Messages

As a girl, Mum was a dancer 

This morning, I was sorting through my cache of hotmail e-mails that go back seventeen years. I came across this  message that I sent to my brother Paul on September 2nd, 2007. At that time, our mother Doreen was residing in a residential home in Beverley and reaching the end of her life.  She died just eleven days later at the age of eighty six.

⦿

Dear Paul,

We all went over to see mum in Beverley today - me, Shirley, Ian and Frances. We had Sunday lunch in "The Rose and Crown" - it scored a measly five out of ten on my edibility gauge.

Mum was asleep when we got to her room - lying on her new bed which has sides and electronic vibration through a super-duper hospital mattress. This is for her painful bed sores and especially her painful feet. She's probably drugged up too. I doubt that she is ever out of that bed now and wonder if she will ever make it to her chair again. Her "Sunday Express" was unread like Saturday's "Daily Express". She lives in a kind of slumber - fading away with only occasional flashes of her old spirit.

As on previous visits she asked me how old she is. She had no recollection of Katie's visit in mid-August and was surprised that Shirley and I had been to France. We bought her a little souvenir in Lourdes but getting it out of the little paper bag seemed like a test in the Krypton Factor. In the end we had to get it out for her and she stared for a moment at the back of it as if not realising where the front of it was. I put a new picture on her wall of some bluebell woods and rather sweetly she said it reminded her of her childhood in Rawmarsh when she would walk to her bluebell wood past the "fever hospital".

I asked her about "When you have passed away" and she confirmed - no religion - just a simple ceremony at the crematorium.

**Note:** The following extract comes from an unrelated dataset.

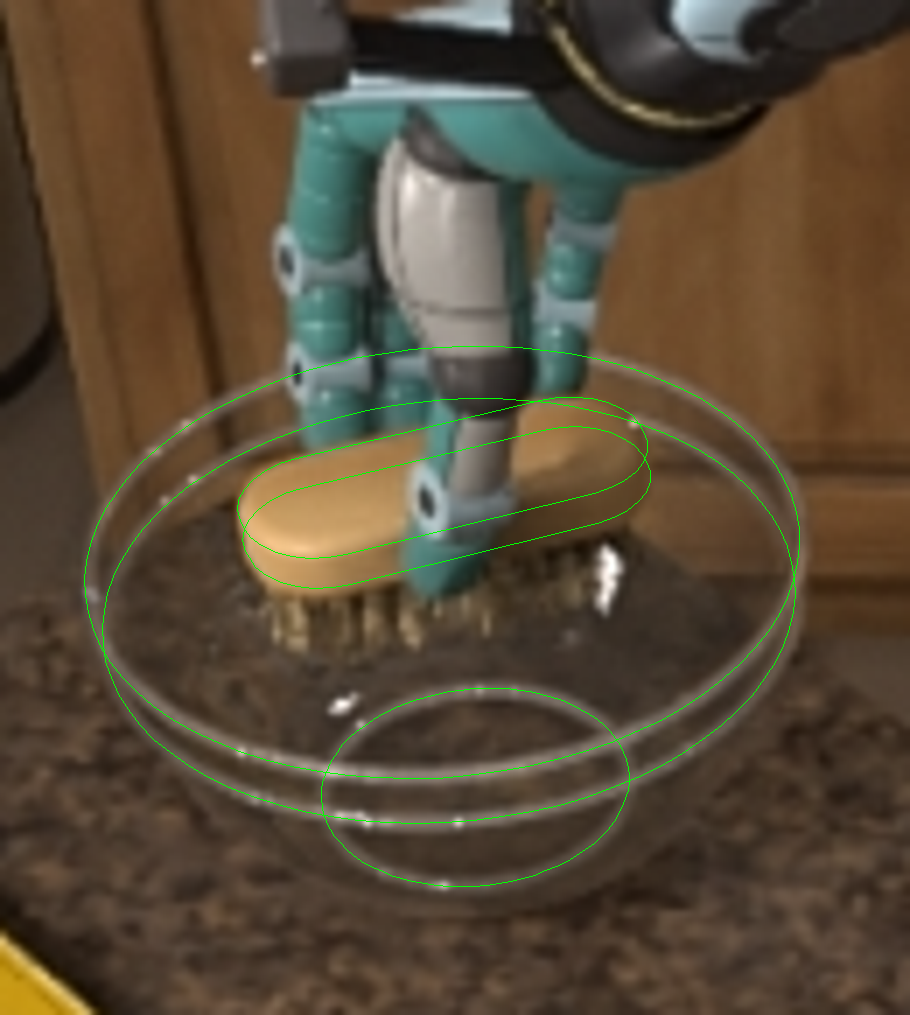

I think I am going to get in touch with the British Humanist Society who will conduct funeral ceremonies now. Maybe one of their reps might visit mum in Westwood Park and get to know her a little before the inevitable end.

She was very thirsty when we were there and seemed to appreciate the non-alcoholic drinks we plied her with. I don't think the staff have time to persuade and cajole residents to eat and drink. 

It's very nearly twenty eight years since Dad died - Sept 14th 1979. If there were a heaven I would think that Mum will be meeting up with him again before this month is out. She's so weak and thin and sleepy.

Neil

⦿

On the day that she died I was at work and what happened that day still leaves a bitter taste in my mouth. Apparently, the residential home phoned the school where I worked at ten in the morning. They urgently wanted to tell me that Mum was fading fast and perhaps I might like to get over to Beverley to be with her. Beverley is about an hour and twenty minutes by car from Sheffield. Mum died at around two thirty that day. However, I never got the phone message until four o'clock when I just happened to be at the school reception desk.

Judith, the lead receptionist told me she had received the phone message  but I did not pick up my classroom phone when she tried my number. I said, "I am not always in my classroom. I may have been elsewhere! Why didn't you send someone to find me?"  Judith apologised most profusely but it was far too late. Mum was already dead.

Afterwards, I thought of all the times I had "gone the extra mile" for that school and  this seemed to be  my  reward - denied the opportunity to be at my mother's bedside when  she died. The manager of Westwood Park  residential home  later told me that she had stressed to Judith that it was an important call and wondered why I hadn't phoned back.